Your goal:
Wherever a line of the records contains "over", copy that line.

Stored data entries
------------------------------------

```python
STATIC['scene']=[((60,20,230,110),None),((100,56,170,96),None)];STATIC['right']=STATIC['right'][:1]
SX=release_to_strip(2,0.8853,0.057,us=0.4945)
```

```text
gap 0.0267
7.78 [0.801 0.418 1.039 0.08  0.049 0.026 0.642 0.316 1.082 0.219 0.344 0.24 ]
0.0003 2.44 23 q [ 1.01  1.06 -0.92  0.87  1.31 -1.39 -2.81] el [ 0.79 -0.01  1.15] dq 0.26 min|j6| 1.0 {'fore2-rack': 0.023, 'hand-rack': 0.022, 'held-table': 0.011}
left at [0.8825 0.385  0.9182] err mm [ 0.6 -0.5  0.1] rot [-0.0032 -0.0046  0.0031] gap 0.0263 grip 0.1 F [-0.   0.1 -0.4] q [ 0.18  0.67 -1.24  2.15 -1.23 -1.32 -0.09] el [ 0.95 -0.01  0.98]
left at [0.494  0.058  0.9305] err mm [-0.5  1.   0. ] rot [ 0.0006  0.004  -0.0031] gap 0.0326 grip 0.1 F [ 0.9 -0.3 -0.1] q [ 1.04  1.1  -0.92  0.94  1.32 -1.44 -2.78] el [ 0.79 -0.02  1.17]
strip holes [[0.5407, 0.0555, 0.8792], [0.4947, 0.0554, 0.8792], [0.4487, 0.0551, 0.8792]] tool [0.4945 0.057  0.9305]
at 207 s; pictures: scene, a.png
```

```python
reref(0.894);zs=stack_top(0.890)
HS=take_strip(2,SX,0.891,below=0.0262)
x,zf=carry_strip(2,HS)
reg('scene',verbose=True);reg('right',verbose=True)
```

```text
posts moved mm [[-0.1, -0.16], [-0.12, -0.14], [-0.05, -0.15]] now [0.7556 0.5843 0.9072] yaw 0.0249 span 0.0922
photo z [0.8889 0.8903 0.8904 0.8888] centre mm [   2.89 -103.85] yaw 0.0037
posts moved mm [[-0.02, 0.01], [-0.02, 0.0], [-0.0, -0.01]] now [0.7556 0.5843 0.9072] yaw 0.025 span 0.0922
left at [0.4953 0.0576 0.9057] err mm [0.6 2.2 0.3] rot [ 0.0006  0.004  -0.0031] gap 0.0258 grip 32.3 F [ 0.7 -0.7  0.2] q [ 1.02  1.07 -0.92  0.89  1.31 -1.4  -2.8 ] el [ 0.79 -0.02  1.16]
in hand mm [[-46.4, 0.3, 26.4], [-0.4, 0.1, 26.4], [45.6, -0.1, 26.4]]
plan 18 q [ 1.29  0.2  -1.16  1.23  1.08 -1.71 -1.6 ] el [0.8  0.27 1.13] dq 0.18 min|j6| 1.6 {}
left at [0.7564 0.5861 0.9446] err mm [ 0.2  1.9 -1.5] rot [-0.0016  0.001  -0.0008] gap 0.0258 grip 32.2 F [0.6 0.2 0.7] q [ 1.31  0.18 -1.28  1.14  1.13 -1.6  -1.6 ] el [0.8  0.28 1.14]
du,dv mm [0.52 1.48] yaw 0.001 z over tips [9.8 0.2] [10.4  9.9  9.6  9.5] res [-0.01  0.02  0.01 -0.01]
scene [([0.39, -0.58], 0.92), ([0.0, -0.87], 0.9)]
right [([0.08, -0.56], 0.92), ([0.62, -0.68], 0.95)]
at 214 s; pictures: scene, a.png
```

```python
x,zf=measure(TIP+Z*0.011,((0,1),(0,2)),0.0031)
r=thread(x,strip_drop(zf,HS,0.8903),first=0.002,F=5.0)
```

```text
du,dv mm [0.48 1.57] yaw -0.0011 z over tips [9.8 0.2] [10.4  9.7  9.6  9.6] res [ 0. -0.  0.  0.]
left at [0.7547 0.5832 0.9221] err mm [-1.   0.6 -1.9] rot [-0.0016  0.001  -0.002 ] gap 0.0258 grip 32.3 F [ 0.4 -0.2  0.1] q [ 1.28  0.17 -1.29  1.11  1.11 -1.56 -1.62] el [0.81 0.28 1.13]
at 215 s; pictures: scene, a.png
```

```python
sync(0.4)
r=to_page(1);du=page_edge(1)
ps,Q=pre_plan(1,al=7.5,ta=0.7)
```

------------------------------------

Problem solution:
du,dv mm [0.52 1.48] yaw 0.001 z over tips [9.8 0.2] [10.4  9.9  9.6  9.5] res [-0.01  0.02  0.01 -0.01]
du,dv mm [0.48 1.57] yaw -0.0011 z over tips [9.8 0.2] [10.4  9.7  9.6  9.6] res [ 0. -0.  0.  0.]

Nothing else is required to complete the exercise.